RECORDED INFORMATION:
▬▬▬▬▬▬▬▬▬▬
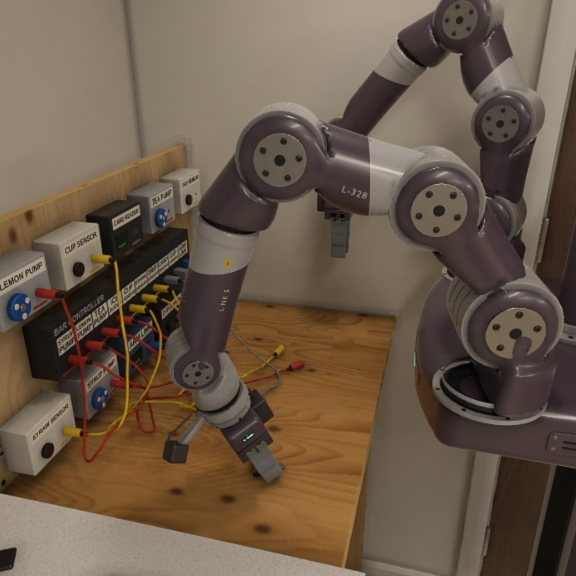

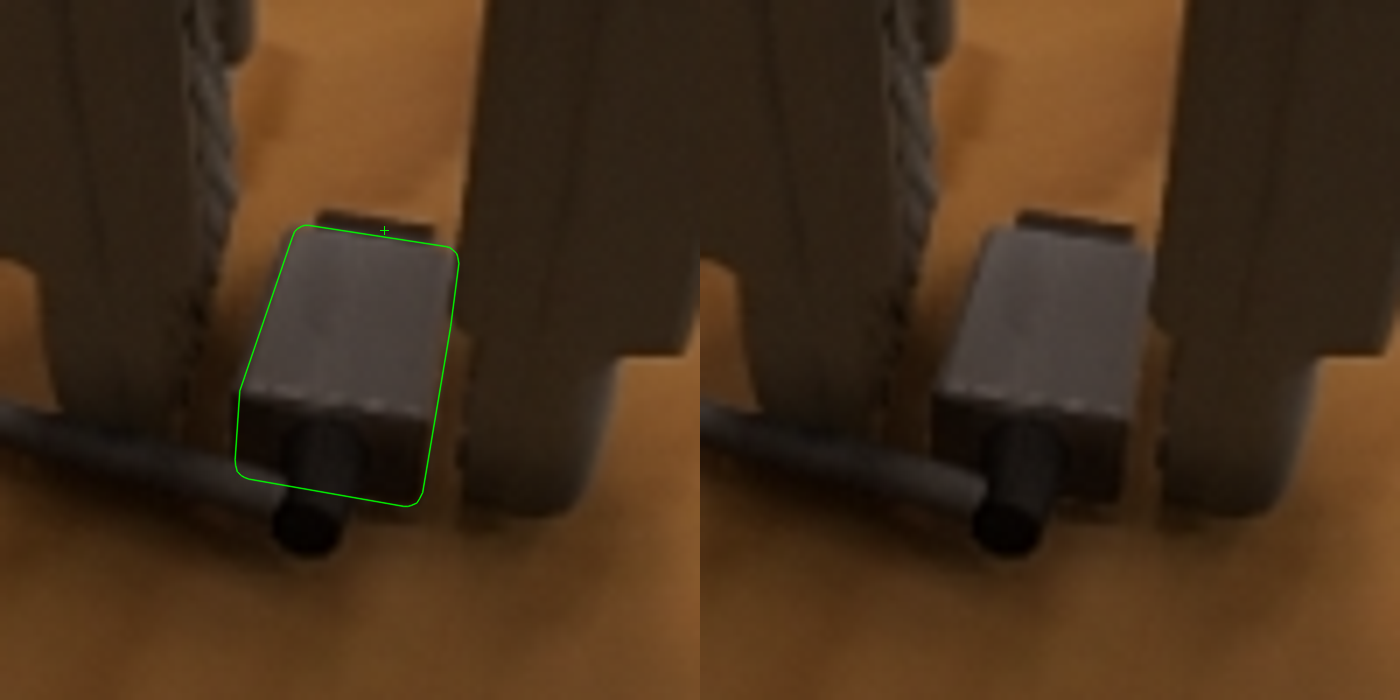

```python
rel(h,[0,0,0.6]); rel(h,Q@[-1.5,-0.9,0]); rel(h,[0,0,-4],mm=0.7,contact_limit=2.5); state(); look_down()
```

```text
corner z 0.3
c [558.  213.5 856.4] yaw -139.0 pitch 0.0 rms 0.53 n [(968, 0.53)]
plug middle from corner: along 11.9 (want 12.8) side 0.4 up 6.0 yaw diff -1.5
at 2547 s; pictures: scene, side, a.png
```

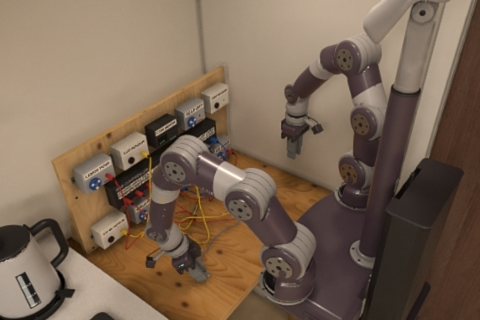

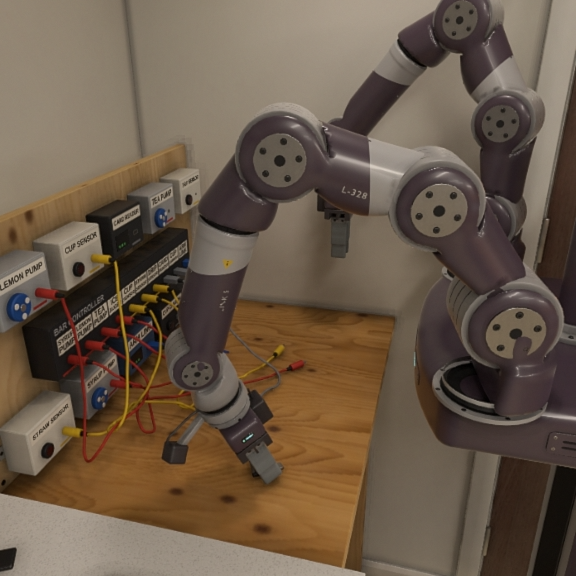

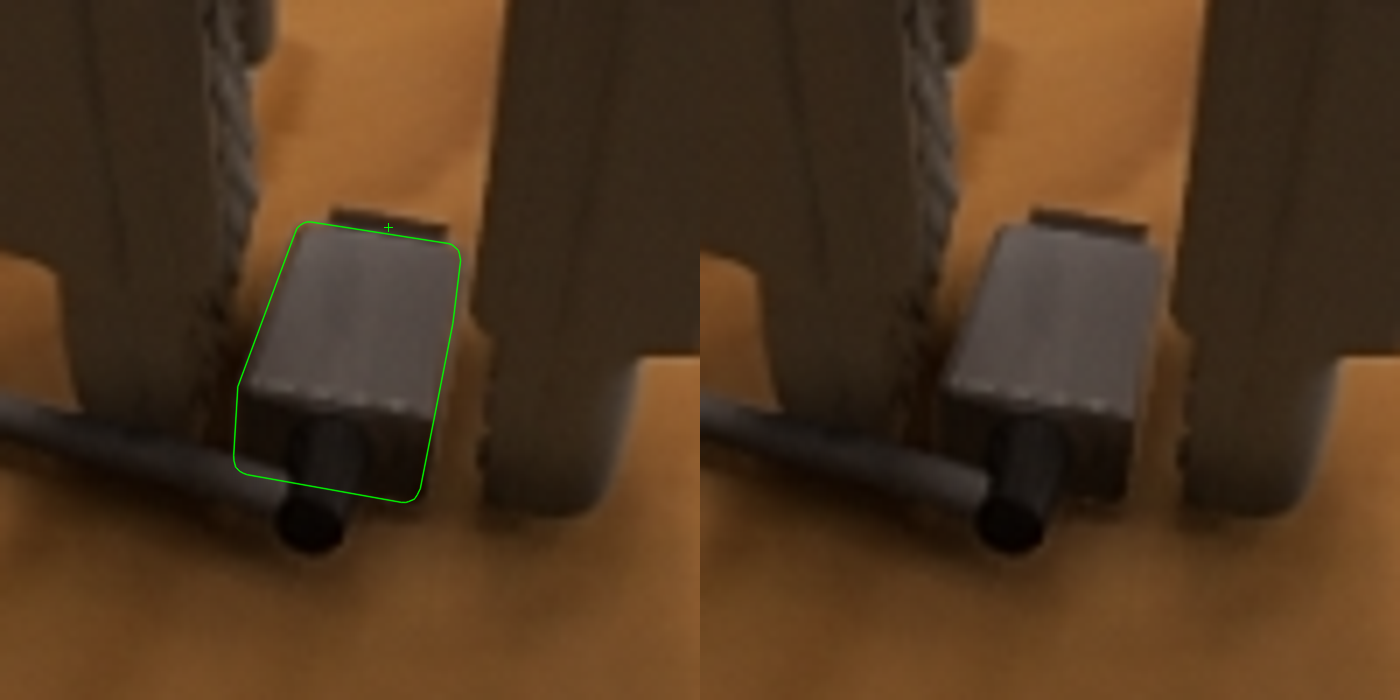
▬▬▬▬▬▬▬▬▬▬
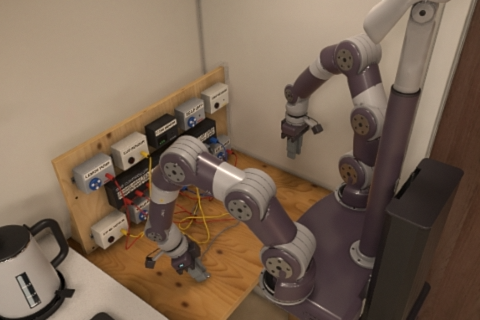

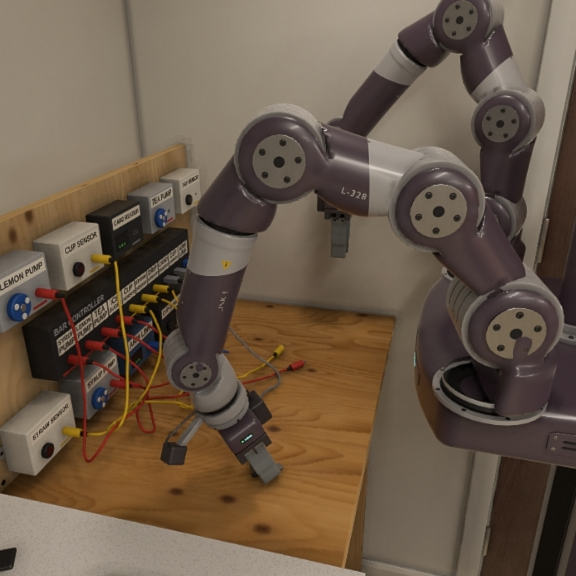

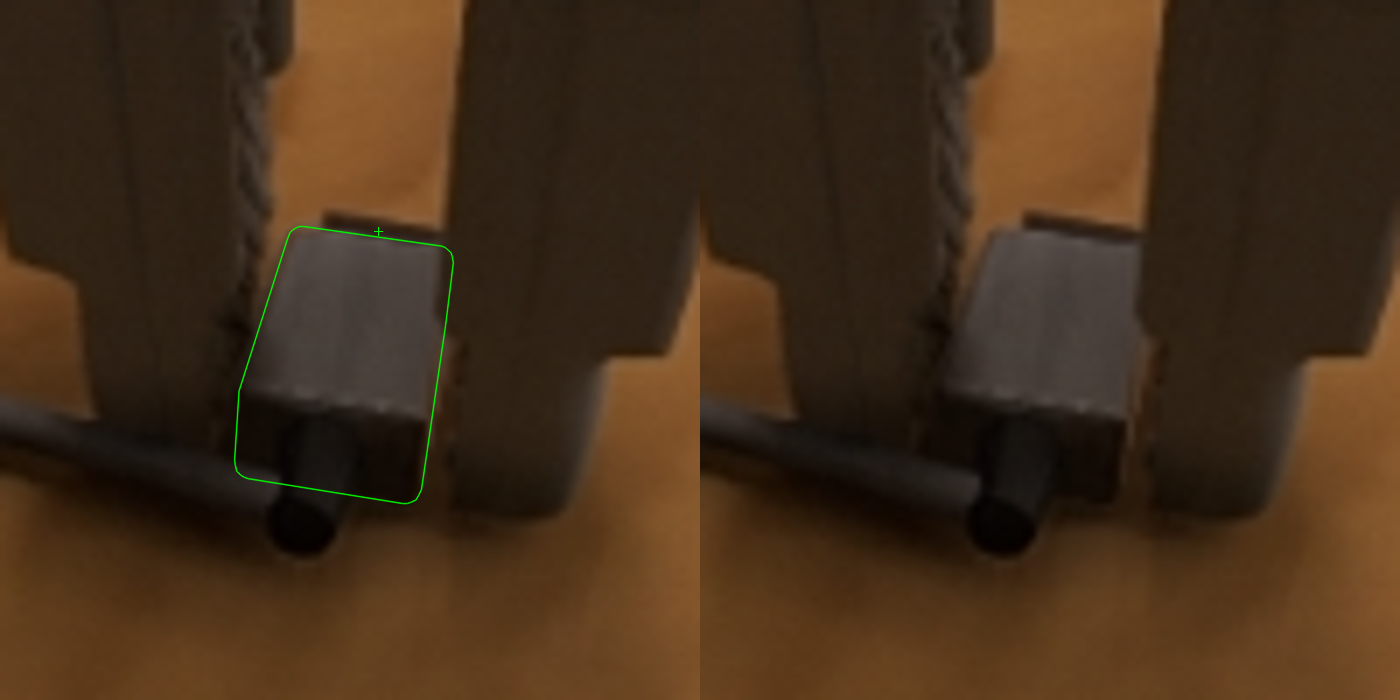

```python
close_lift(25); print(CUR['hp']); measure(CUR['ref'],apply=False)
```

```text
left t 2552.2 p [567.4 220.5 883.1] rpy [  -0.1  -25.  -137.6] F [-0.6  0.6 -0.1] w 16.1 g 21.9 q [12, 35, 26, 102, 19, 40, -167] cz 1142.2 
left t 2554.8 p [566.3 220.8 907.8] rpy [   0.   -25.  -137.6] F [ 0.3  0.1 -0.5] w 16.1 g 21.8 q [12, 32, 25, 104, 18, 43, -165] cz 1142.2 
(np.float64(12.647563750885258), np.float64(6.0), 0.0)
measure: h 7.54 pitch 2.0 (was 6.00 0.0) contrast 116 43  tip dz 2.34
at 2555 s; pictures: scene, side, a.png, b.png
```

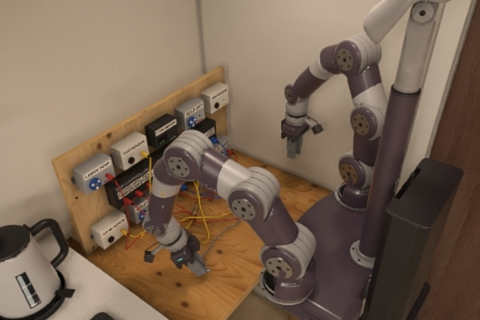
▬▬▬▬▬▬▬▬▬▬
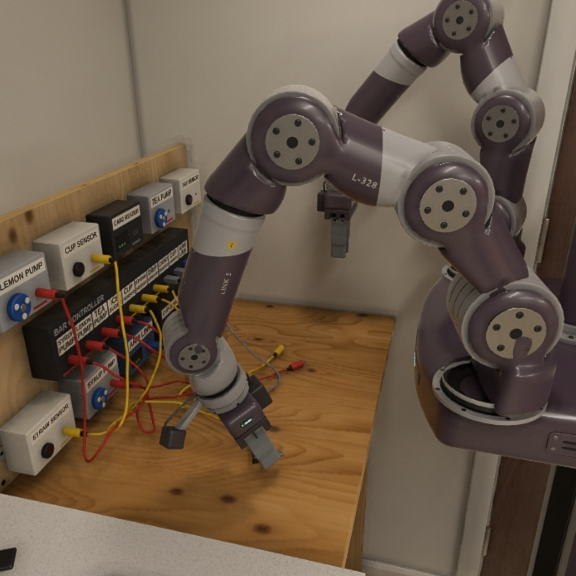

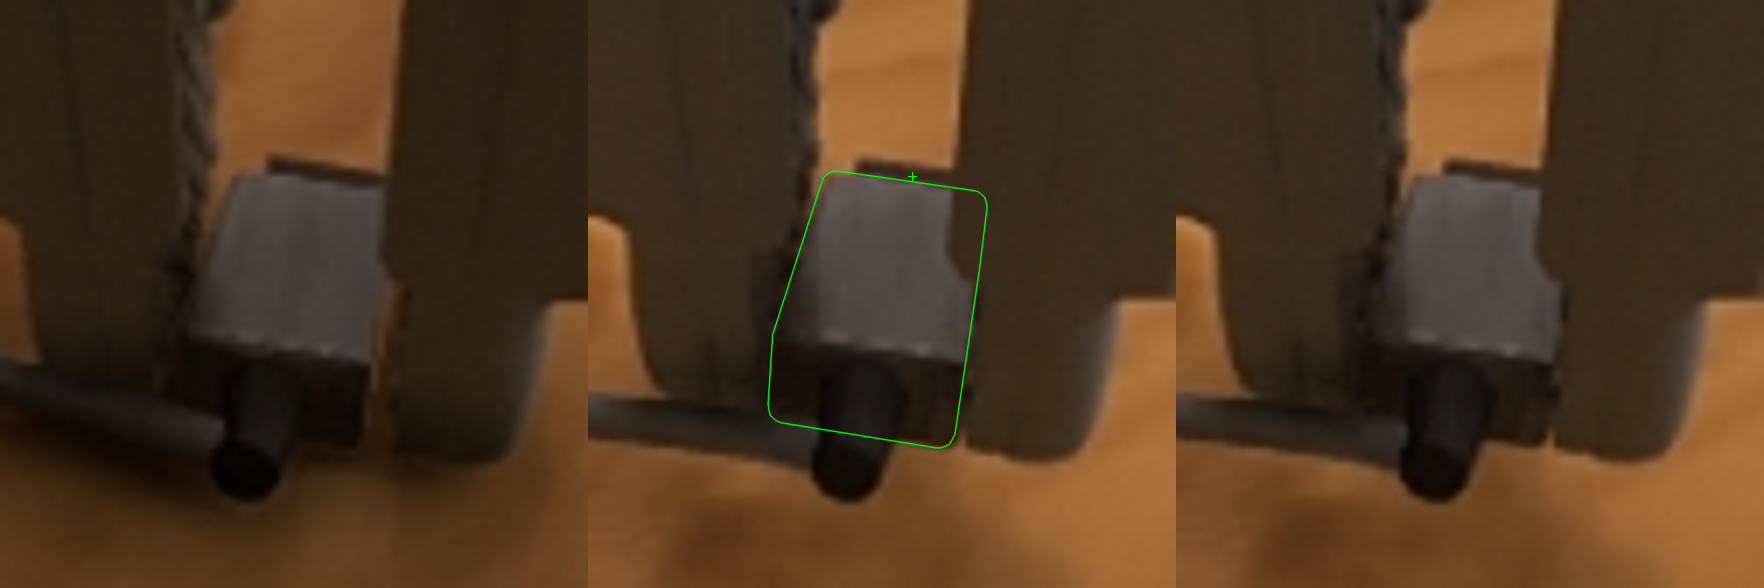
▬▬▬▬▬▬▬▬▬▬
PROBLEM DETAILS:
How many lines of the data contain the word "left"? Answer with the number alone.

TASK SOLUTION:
2